Last century, people fought and sacrificed to give us so many labor rights we take for granted. The weekend, for example. That’s a labor right. Children not working in factories. Pensions, unions, sick days, maternity/paternity leave. These rights didn’t come out of nowhere. People fought for them. We need to keep fighting. Our ancestors got us the weekend. We need to take the whole damn week.

The late David Graeber puts all these ideas better, and I’m very sad he died. As he said:

When I’m talking about a basic income, I don’t mean a supplement, but an income which is enough to live on. I am for divorcing livelihood and work entirely. If you’re alive, you deserve a livelihood. And it’s up to you to decide what you have to attribute to society. With this form of basic income, you might have the problem of how to get people to clean sewers: you’ll have to pay them a lot. But nobody will take a bullshit job anymore. Because people want to feel useful!

What I am talking about is Universal Basic Services (ie, food, water, health, shelter and the things that are economic to provide collectively) and Universal Basic Income for things that are better through the market. This sounds crazy, but it is just the experience of having a rich parent. Millions of people are having this experience now. Where do you think most of your writers and academics and economists come from? They come from privilege, but I am telling you, this is a right.

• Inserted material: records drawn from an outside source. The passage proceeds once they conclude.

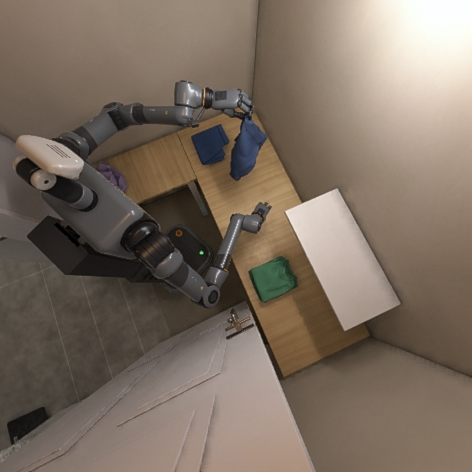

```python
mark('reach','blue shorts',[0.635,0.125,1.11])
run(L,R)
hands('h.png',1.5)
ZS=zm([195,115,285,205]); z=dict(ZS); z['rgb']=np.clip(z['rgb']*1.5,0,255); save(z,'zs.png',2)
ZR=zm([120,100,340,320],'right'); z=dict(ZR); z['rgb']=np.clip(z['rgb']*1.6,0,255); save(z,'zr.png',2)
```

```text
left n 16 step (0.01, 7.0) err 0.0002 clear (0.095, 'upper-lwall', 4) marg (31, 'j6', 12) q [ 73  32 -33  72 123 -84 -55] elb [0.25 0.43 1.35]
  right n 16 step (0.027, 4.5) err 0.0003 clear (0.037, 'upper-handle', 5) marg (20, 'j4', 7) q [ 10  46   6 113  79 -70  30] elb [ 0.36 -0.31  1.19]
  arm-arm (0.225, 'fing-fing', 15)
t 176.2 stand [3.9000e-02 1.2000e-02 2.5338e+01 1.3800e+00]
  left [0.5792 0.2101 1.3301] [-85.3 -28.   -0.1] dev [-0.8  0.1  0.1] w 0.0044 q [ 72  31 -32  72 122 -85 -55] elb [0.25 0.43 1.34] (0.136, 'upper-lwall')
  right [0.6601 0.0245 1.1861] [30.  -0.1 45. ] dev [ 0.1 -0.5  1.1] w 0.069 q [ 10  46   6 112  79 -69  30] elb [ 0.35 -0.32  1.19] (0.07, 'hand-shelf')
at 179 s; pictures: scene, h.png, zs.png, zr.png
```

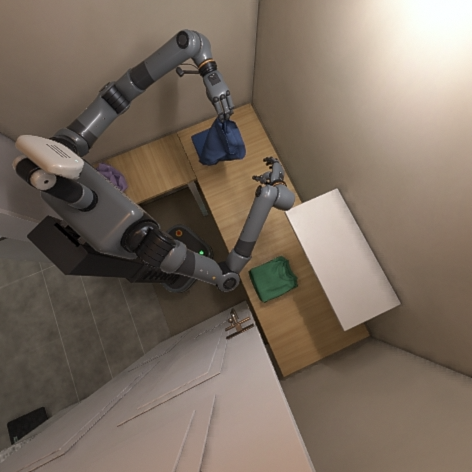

When people ask how we’ll pay for this, look at the horrific cost of the US healthcare system compared to public healthcare in, say, Sri Lanka. Many of these things are much cheaper to provide publically than privately. Many Scandinavian countries have also done welfare systems like this piecemeal, I am simply saying order the whole value meal. You’ll save money. Universal Basic Income is also vastly simpler (and thus cheaper) to administrate than the complicated systems we have now to decide who is worthy (old, young, citizen, sick, etc). People will also say that poor countries can’t do this, but maybe break the apartheid in the World Bank and IMF and we’d have a chance.

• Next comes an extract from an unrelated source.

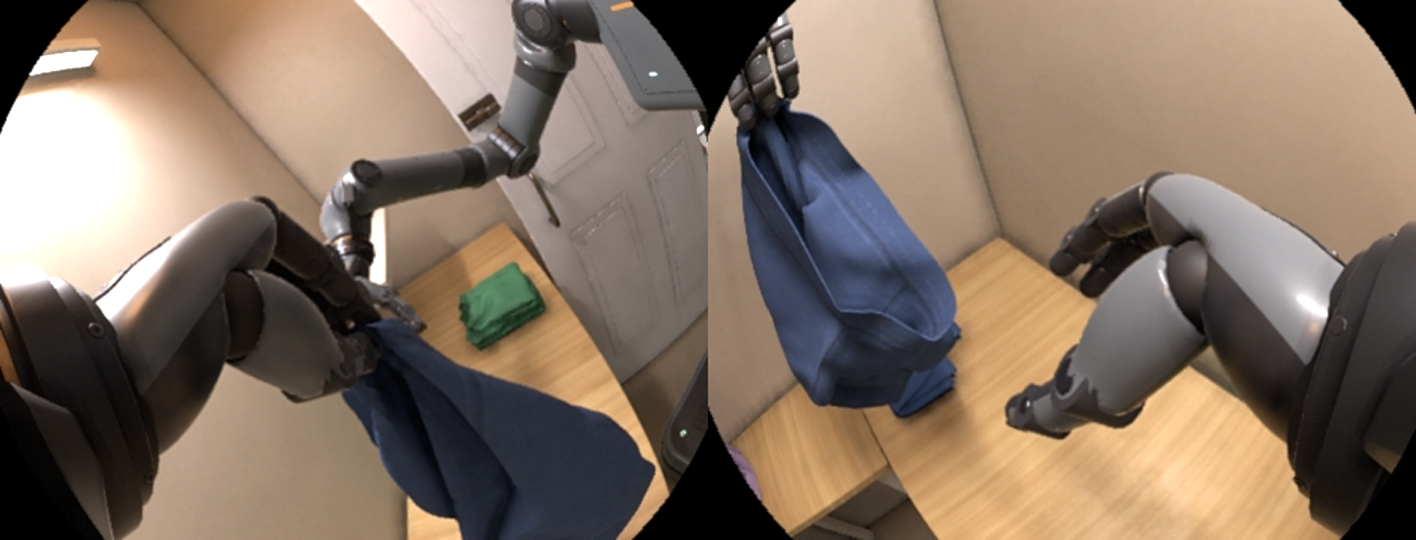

Having people not living hand to mouth also allocates economic resources better, ie the point of an economy. People can do what they’re good at and — along with open borders, another necessary change — where it’s most needed. You know, a free market.

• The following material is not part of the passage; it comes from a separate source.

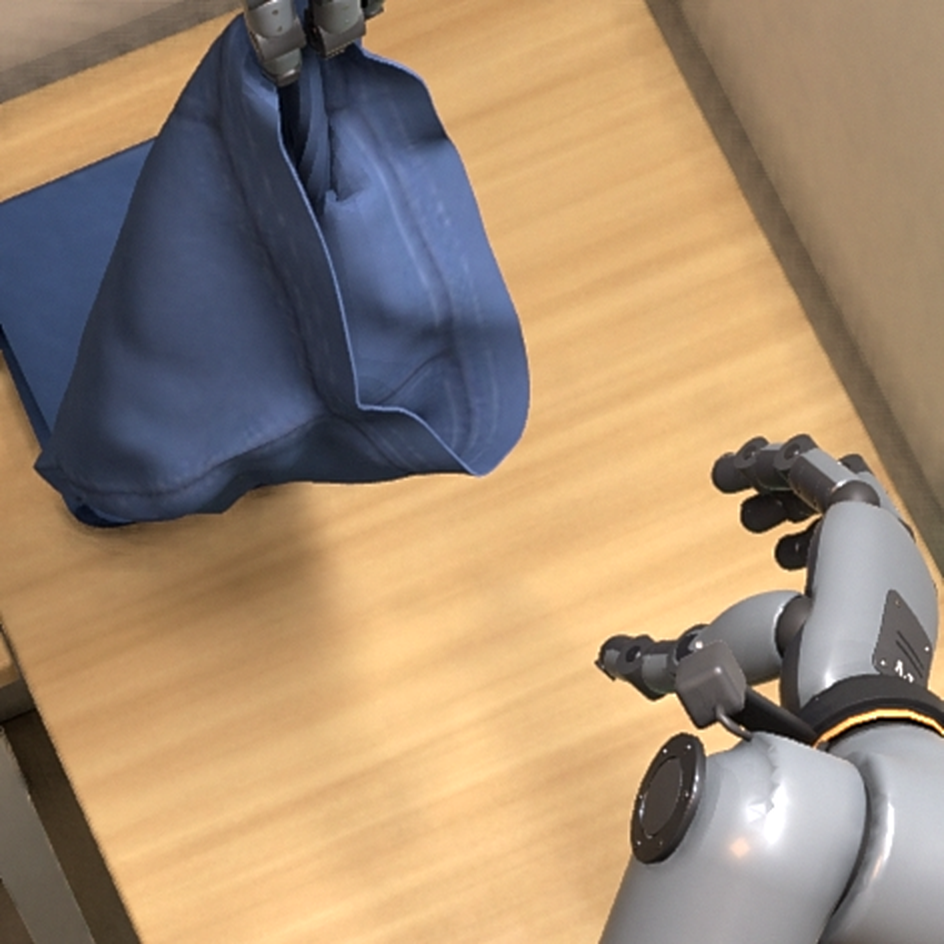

To put it frankly, you cannot have a free market with bonded wage slaves. We have to set people free in terms of having their basic human needs met, and set them free to move wherever they want. This is a free market. Again, what we have now is not a free market. Someone working to avoid starvation is not free. Someone that cannot cross a border is not free. What we have now is capitalism, colonialism, feudalism, and all the -isms and schisms of the past. Hence what I am calling for is not just ethical, it’s economic.

Last century they fought for the right of a worker to not be treated as chattel. We must keep going, to be treated like human beings. We have to fight, this century, for the final labor right. The right to not work at all.